En 1519, el joven Carlos de Habsburgo, nieto de los protectores de Colón, coronado tres años antes rey de España bajo el nombre de Carlos I, consolidaba su poderío al heredar la corona imperial romano germánica de su abuelo paterno, bajo el nombre de Carlos V. Ese mismo año, la llegada de Hernán Cortés a suelo mexicano no hizo sino acusar en territorio americano el anhelo expansionista de los Austrias españoles.
Transplantado al Nuevo Mundo, el golpismo español se tradujo, durante el largo reinado de Carlos I/Carlos V, en el brutal derrocamiento del emperador azteca Moctezuma y su homólogo incaico Atahualpa, dirigido por Cortés y Francisco Pizarro, enérgicos representantes de su soberano en México y Perú.
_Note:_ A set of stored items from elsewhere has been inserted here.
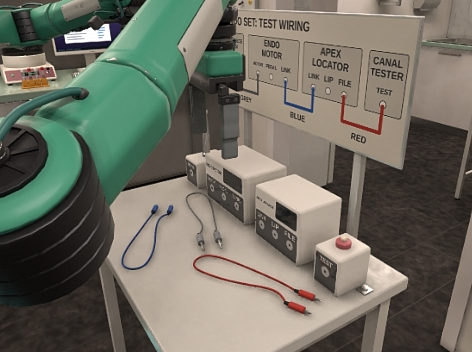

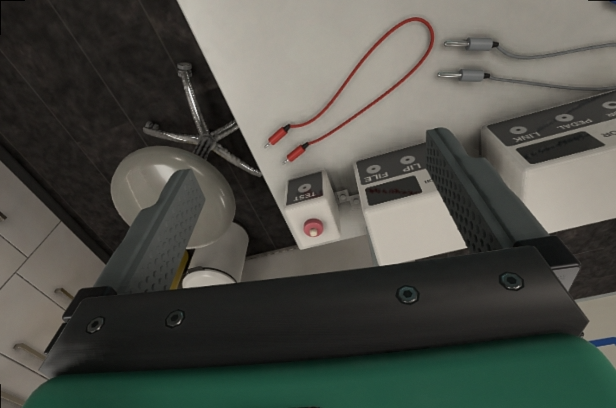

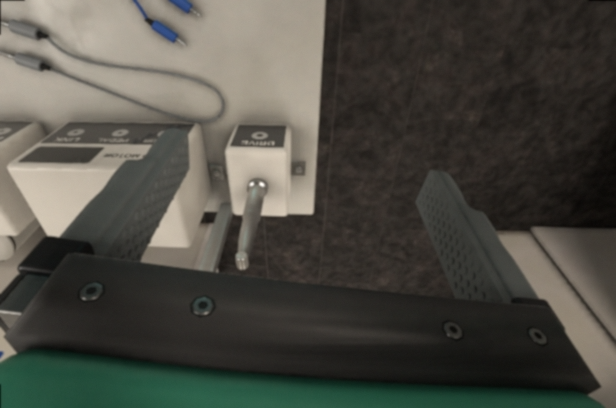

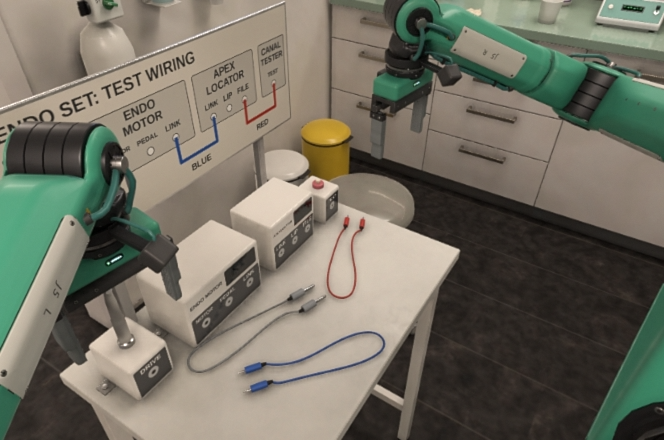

Por obra del expansionismo golpista hispano, las más rutilantes civilizaciones americanas precolombinas se desplomaron como castillos de naipes en cuestión de décadas. Los gobernantes de la América prehispana por los virreyes designados por el monarca español de turno.
En 1808, España sufrió en carne propia los efectos del efímero golpismo expansionista francés encarnado en la figura de Napoleón I. Este último, producto del derrocamiento de la monarquía borbónica gala y del régimen directorial de su patria, había llegado al extremo de suprimir de un plumazo el milenario Sacro Imperio Romano Germánico.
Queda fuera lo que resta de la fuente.